Tuesday, March 24, 2009

Discontinuity of care at hospital discharge---can the discharge summary close the gap?

Communication between hospitalists and primary physicians at discharge is notoriously poor. Discharge summaries, which are supposed to address this problem, tend to be lacking in useful information and timeliness.

So what’s the most effective discharge summary? Discussants in a recent article in ACP Hospitalist seemed to agree that a uniform template is best, containing these key elements:

Problem that led to hospitalization
Key findings and test results
Final diagnoses (primary and secondary)
Brief hospital course
Condition at discharge
Discharge destination
Medications at discharge
Follow-up appointments and proposed management plan
Anticipated problems and suggested interventions
Pending laboratory work and tests
Recommendations of subspecialty consultants
Documentation of patient education
Name and 24-hour phone number for hospital physician records.
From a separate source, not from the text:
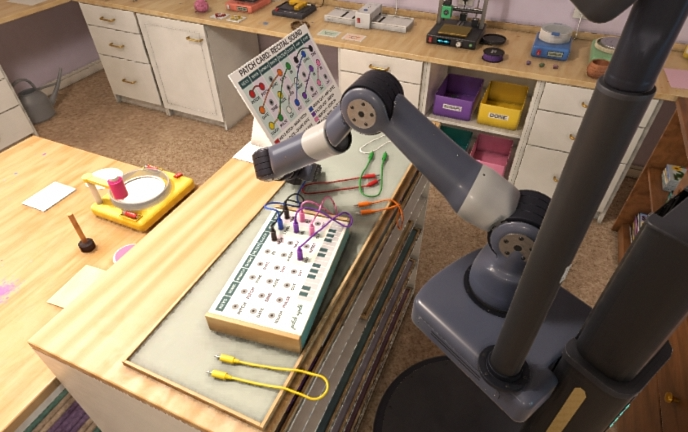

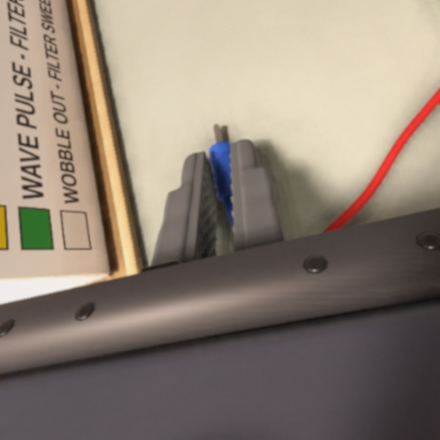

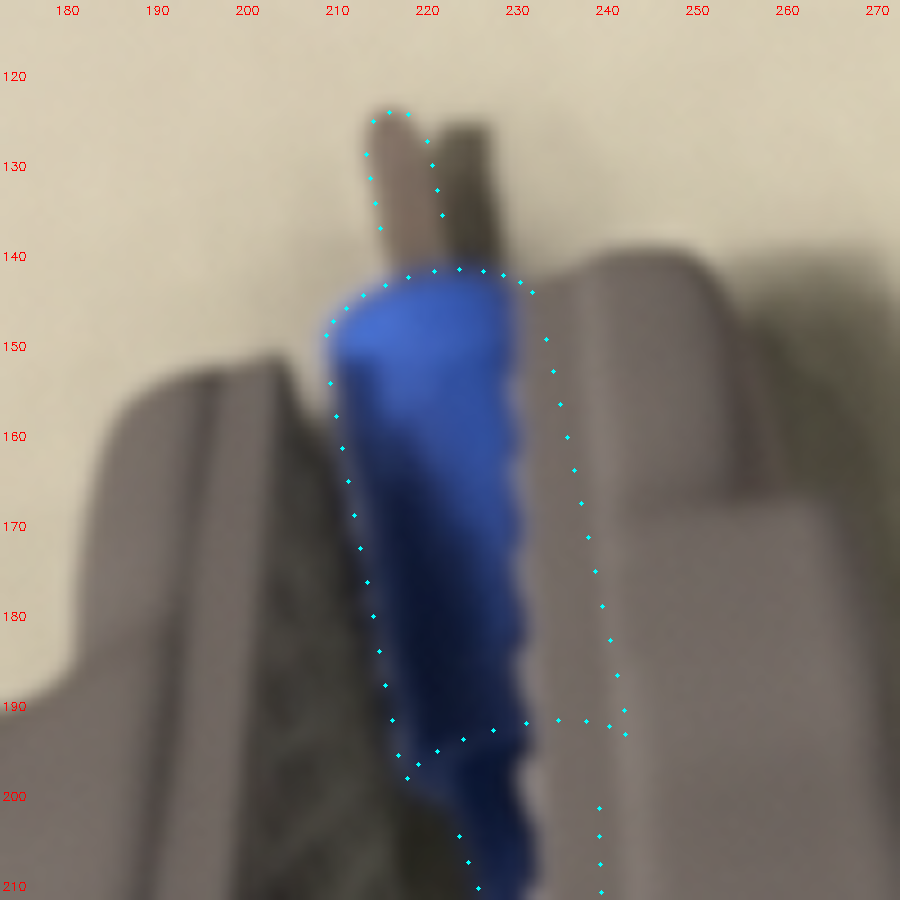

One advantage of the electronic medical record, which generates this type of summary, is speed. You can create the summary on the spot with a few clicks, and if the PCP is not in your network you can give the patient a printed copy to take to the follow up appointment.

A part of me longs for the days of the old fashioned narrative summary. It told the patient’s story as well as what the doctors were actually thinking (or whether they were thinking at all).